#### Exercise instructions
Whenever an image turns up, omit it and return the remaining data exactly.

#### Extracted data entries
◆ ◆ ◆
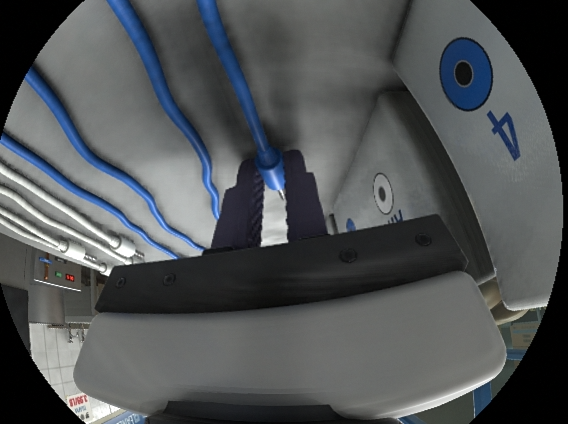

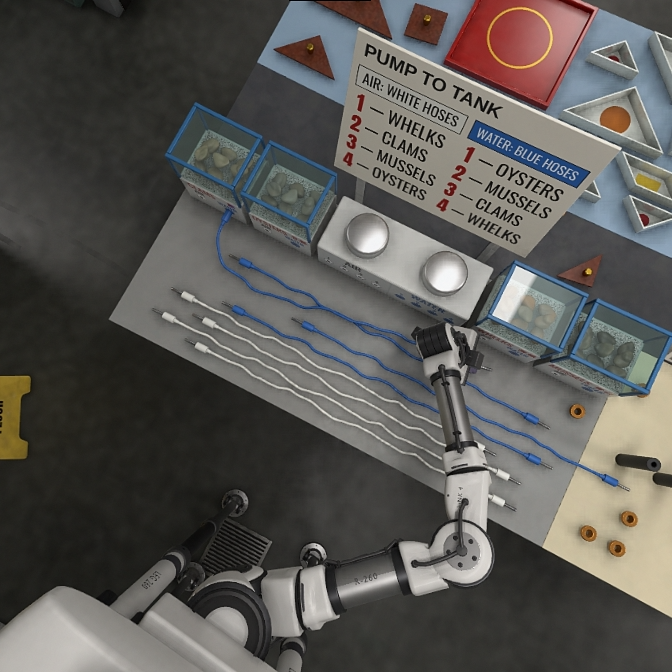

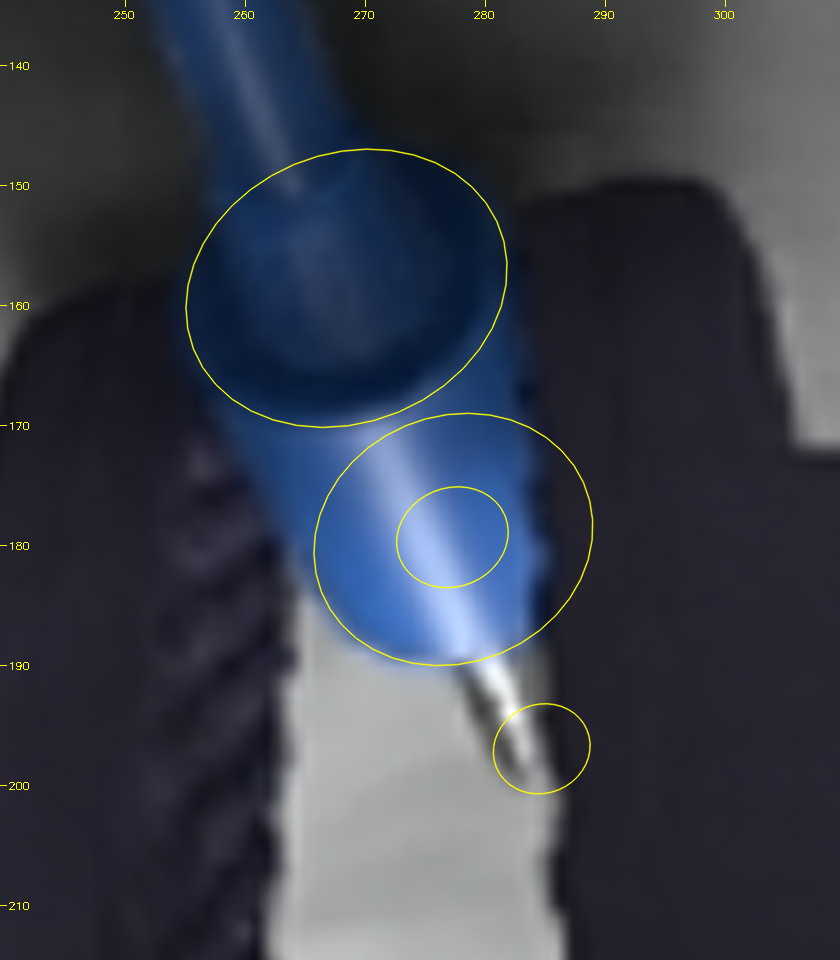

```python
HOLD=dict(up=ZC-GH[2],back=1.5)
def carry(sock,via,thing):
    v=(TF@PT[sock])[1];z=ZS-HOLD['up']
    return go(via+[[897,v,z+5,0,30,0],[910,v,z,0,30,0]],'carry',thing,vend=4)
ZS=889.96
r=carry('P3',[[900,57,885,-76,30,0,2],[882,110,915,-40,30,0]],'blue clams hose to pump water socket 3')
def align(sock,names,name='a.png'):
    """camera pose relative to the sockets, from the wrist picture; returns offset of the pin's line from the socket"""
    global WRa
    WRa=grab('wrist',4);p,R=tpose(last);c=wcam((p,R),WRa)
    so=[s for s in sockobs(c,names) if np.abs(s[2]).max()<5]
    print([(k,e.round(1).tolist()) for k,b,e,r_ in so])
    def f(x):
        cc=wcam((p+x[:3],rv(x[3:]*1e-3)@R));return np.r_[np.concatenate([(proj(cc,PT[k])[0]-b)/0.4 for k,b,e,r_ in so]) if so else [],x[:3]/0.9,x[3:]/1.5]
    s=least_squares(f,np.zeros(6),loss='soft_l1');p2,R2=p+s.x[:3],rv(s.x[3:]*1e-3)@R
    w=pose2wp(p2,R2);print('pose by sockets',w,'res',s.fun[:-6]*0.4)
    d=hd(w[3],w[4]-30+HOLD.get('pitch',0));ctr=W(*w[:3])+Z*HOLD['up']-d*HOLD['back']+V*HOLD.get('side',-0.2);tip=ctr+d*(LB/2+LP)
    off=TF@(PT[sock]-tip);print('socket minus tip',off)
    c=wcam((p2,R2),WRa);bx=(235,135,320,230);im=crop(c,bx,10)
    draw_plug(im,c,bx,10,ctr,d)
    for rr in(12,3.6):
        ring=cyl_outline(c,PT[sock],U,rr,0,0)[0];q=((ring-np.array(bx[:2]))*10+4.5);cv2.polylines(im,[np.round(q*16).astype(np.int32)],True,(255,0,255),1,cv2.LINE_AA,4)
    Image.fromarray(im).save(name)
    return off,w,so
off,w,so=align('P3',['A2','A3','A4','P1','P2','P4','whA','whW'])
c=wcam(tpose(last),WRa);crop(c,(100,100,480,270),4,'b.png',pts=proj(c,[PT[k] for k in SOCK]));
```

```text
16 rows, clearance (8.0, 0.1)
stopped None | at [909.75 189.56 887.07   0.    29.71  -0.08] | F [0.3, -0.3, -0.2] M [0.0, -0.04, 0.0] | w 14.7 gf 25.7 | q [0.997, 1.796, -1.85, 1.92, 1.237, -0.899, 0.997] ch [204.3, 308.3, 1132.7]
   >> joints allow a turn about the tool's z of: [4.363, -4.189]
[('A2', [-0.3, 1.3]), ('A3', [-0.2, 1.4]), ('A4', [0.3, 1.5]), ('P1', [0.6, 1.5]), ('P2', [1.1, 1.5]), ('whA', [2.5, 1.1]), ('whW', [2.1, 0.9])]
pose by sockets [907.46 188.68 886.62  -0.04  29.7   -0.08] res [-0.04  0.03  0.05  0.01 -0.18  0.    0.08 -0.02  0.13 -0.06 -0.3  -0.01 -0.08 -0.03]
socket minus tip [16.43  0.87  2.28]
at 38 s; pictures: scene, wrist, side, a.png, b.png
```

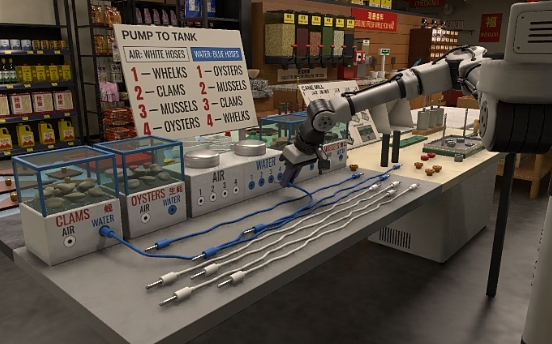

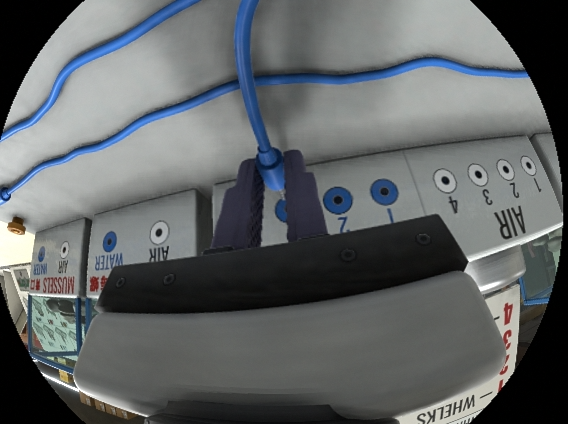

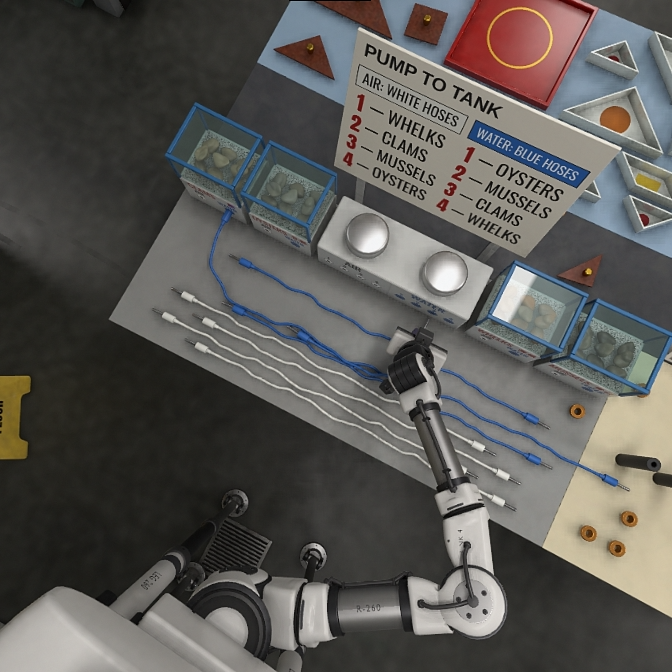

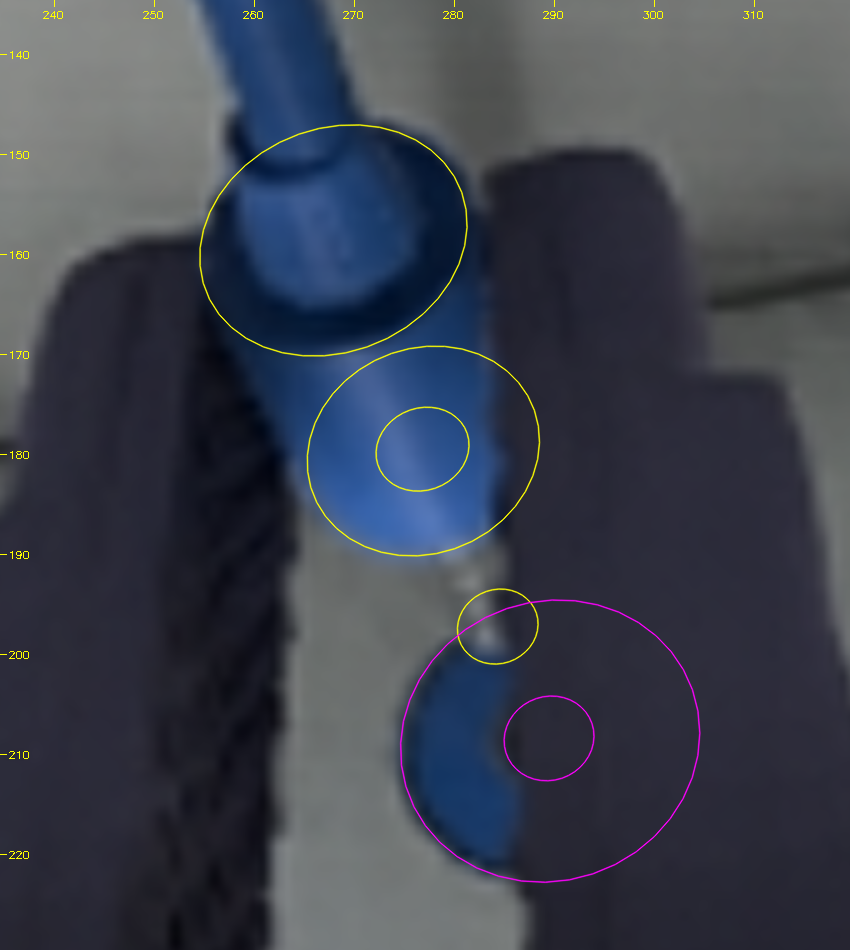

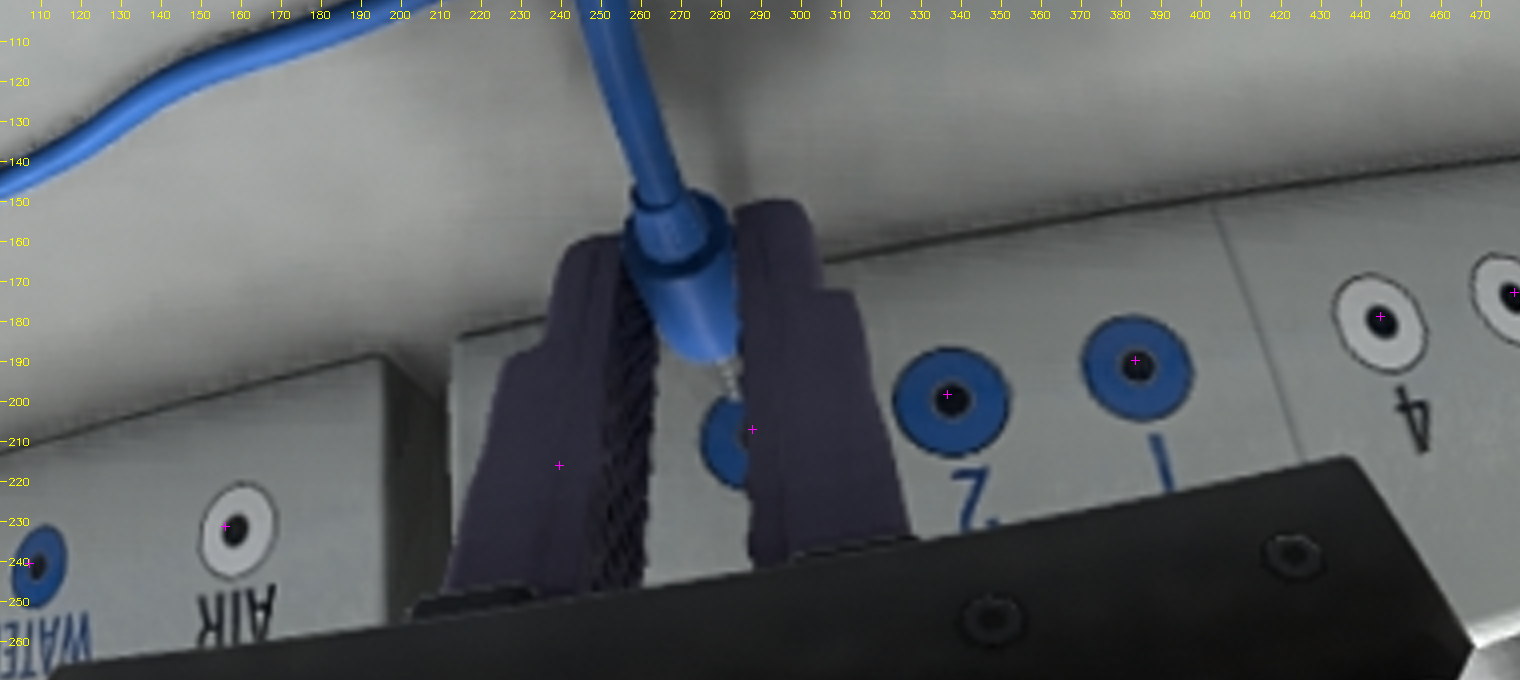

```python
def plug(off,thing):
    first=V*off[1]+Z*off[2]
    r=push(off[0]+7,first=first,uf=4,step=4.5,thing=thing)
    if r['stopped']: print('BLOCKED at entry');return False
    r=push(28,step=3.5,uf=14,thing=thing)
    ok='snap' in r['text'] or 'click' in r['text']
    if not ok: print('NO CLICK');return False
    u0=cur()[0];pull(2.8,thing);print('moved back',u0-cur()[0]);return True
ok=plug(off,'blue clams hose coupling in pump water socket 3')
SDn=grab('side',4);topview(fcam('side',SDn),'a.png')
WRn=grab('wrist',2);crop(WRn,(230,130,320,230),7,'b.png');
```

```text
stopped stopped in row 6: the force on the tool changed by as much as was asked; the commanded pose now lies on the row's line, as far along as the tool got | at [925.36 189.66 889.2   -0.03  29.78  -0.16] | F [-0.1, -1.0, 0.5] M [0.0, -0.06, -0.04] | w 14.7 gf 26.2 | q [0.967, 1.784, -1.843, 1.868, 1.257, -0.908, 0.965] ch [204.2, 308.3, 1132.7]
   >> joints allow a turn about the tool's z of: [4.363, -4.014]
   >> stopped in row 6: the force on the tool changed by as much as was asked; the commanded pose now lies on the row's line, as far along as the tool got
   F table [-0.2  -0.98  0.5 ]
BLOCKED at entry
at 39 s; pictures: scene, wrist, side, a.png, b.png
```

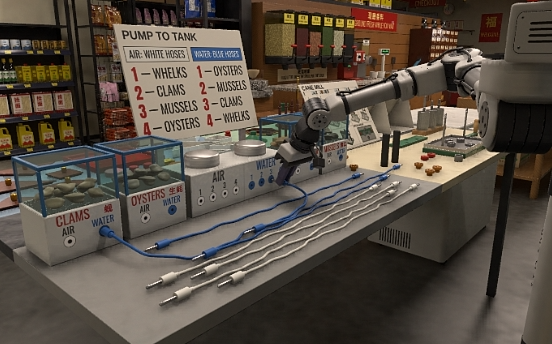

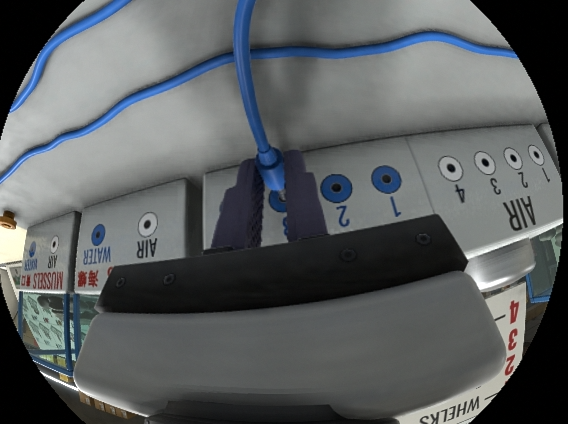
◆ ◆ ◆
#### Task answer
```python
HOLD=dict(up=ZC-GH[2],back=1.5)
def carry(sock,via,thing):
    v=(TF@PT[sock])[1];z=ZS-HOLD['up']
    return go(via+[[897,v,z+5,0,30,0],[910,v,z,0,30,0]],'carry',thing,vend=4)
ZS=889.96
r=carry('P3',[[900,57,885,-76,30,0,2],[882,110,915,-40,30,0]],'blue clams hose to pump water socket 3')
def align(sock,names,name='a.png'):
    """camera pose relative to the sockets, from the wrist picture; returns offset of the pin's line from the socket"""
    global WRa
    WRa=grab('wrist',4);p,R=tpose(last);c=wcam((p,R),WRa)
    so=[s for s in sockobs(c,names) if np.abs(s[2]).max()<5]
    print([(k,e.round(1).tolist()) for k,b,e,r_ in so])
    def f(x):
        cc=wcam((p+x[:3],rv(x[3:]*1e-3)@R));return np.r_[np.concatenate([(proj(cc,PT[k])[0]-b)/0.4 for k,b,e,r_ in so]) if so else [],x[:3]/0.9,x[3:]/1.5]
    s=least_squares(f,np.zeros(6),loss='soft_l1');p2,R2=p+s.x[:3],rv(s.x[3:]*1e-3)@R
    w=pose2wp(p2,R2);print('pose by sockets',w,'res',s.fun[:-6]*0.4)
    d=hd(w[3],w[4]-30+HOLD.get('pitch',0));ctr=W(*w[:3])+Z*HOLD['up']-d*HOLD['back']+V*HOLD.get('side',-0.2);tip=ctr+d*(LB/2+LP)
    off=TF@(PT[sock]-tip);print('socket minus tip',off)
    c=wcam((p2,R2),WRa);bx=(235,135,320,230);im=crop(c,bx,10)
    draw_plug(im,c,bx,10,ctr,d)
    for rr in(12,3.6):
        ring=cyl_outline(c,PT[sock],U,rr,0,0)[0];q=((ring-np.array(bx[:2]))*10+4.5);cv2.polylines(im,[np.round(q*16).astype(np.int32)],True,(255,0,255),1,cv2.LINE_AA,4)
    Image.fromarray(im).save(name)
    return off,w,so
off,w,so=align('P3',['A2','A3','A4','P1','P2','P4','whA','whW'])
c=wcam(tpose(last),WRa);crop(c,(100,100,480,270),4,'b.png',pts=proj(c,[PT[k] for k in SOCK]));
```

```text
16 rows, clearance (8.0, 0.1)
stopped None | at [909.75 189.56 887.07   0.    29.71  -0.08] | F [0.3, -0.3, -0.2] M [0.0, -0.04, 0.0] | w 14.7 gf 25.7 | q [0.997, 1.796, -1.85, 1.92, 1.237, -0.899, 0.997] ch [204.3, 308.3, 1132.7]
   >> joints allow a turn about the tool's z of: [4.363, -4.189]
[('A2', [-0.3, 1.3]), ('A3', [-0.2, 1.4]), ('A4', [0.3, 1.5]), ('P1', [0.6, 1.5]), ('P2', [1.1, 1.5]), ('whA', [2.5, 1.1]), ('whW', [2.1, 0.9])]
pose by sockets [907.46 188.68 886.62  -0.04  29.7   -0.08] res [-0.04  0.03  0.05  0.01 -0.18  0.    0.08 -0.02  0.13 -0.06 -0.3  -0.01 -0.08 -0.03]
socket minus tip [16.43  0.87  2.28]
at 38 s; pictures: scene, wrist, side, a.png, b.png
```






```python
def plug(off,thing):
    first=V*off[1]+Z*off[2]
    r=push(off[0]+7,first=first,uf=4,step=4.5,thing=thing)
    if r['stopped']: print('BLOCKED at entry');return False
    r=push(28,step=3.5,uf=14,thing=thing)
    ok='snap' in r['text'] or 'click' in r['text']
    if not ok: print('NO CLICK');return False
    u0=cur()[0];pull(2.8,thing);print('moved back',u0-cur()[0]);return True
ok=plug(off,'blue clams hose coupling in pump water socket 3')
SDn=grab('side',4);topview(fcam('side',SDn),'a.png')
WRn=grab('wrist',2);crop(WRn,(230,130,320,230),7,'b.png');
```

```text
stopped stopped in row 6: the force on the tool changed by as much as was asked; the commanded pose now lies on the row's line, as far along as the tool got | at [925.36 189.66 889.2   -0.03  29.78  -0.16] | F [-0.1, -1.0, 0.5] M [0.0, -0.06, -0.04] | w 14.7 gf 26.2 | q [0.967, 1.784, -1.843, 1.868, 1.257, -0.908, 0.965] ch [204.2, 308.3, 1132.7]
   >> joints allow a turn about the tool's z of: [4.363, -4.014]
   >> stopped in row 6: the force on the tool changed by as much as was asked; the commanded pose now lies on the row's line, as far along as the tool got
   F table [-0.2  -0.98  0.5 ]
BLOCKED at entry
at 39 s; pictures: scene, wrist, side, a.png, b.png
```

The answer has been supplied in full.